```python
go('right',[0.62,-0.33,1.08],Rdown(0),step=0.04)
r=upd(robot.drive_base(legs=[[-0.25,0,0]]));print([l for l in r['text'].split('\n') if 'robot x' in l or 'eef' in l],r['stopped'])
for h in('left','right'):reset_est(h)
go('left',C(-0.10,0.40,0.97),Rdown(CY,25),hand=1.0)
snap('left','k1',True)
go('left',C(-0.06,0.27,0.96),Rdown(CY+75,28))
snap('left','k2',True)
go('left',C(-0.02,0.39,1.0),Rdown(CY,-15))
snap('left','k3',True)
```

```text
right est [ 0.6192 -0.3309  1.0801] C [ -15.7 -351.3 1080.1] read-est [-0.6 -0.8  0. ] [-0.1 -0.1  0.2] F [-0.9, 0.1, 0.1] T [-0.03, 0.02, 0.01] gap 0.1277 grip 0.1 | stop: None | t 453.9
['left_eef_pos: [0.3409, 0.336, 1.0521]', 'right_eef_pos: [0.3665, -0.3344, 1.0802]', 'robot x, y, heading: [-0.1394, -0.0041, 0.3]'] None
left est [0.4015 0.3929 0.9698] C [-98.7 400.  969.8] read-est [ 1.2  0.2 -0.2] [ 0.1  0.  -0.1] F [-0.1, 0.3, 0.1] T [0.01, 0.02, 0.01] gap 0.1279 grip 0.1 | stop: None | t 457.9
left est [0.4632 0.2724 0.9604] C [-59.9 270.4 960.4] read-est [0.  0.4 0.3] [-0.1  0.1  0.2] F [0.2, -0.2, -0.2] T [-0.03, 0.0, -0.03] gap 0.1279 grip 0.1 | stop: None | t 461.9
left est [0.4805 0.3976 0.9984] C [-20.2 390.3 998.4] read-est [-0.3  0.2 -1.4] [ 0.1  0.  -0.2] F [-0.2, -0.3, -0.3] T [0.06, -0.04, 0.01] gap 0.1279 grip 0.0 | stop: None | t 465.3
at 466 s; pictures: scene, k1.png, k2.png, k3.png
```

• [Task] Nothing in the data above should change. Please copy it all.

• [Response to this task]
```python
go('right',[0.62,-0.33,1.08],Rdown(0),step=0.04)
r=upd(robot.drive_base(legs=[[-0.25,0,0]]));print([l for l in r['text'].split('\n') if 'robot x' in l or 'eef' in l],r['stopped'])
for h in('left','right'):reset_est(h)
go('left',C(-0.10,0.40,0.97),Rdown(CY,25),hand=1.0)
snap('left','k1',True)
go('left',C(-0.06,0.27,0.96),Rdown(CY+75,28))
snap('left','k2',True)
go('left',C(-0.02,0.39,1.0),Rdown(CY,-15))
snap('left','k3',True)
```

```text
right est [ 0.6192 -0.3309  1.0801] C [ -15.7 -351.3 1080.1] read-est [-0.6 -0.8  0. ] [-0.1 -0.1  0.2] F [-0.9, 0.1, 0.1] T [-0.03, 0.02, 0.01] gap 0.1277 grip 0.1 | stop: None | t 453.9
['left_eef_pos: [0.3409, 0.336, 1.0521]', 'right_eef_pos: [0.3665, -0.3344, 1.0802]', 'robot x, y, heading: [-0.1394, -0.0041, 0.3]'] None
left est [0.4015 0.3929 0.9698] C [-98.7 400.  969.8] read-est [ 1.2  0.2 -0.2] [ 0.1  0.  -0.1] F [-0.1, 0.3, 0.1] T [0.01, 0.02, 0.01] gap 0.1279 grip 0.1 | stop: None | t 457.9
left est [0.4632 0.2724 0.9604] C [-59.9 270.4 960.4] read-est [0.  0.4 0.3] [-0.1  0.1  0.2] F [0.2, -0.2, -0.2] T [-0.03, 0.0, -0.03] gap 0.1279 grip 0.1 | stop: None | t 461.9
left est [0.4805 0.3976 0.9984] C [-20.2 390.3 998.4] read-est [-0.3  0.2 -1.4] [ 0.1  0.  -0.2] F [-0.2, -0.3, -0.3] T [0.06, -0.04, 0.01] gap 0.1279 grip 0.0 | stop: None | t 465.3
at 466 s; pictures: scene, k1.png, k2.png, k3.png
```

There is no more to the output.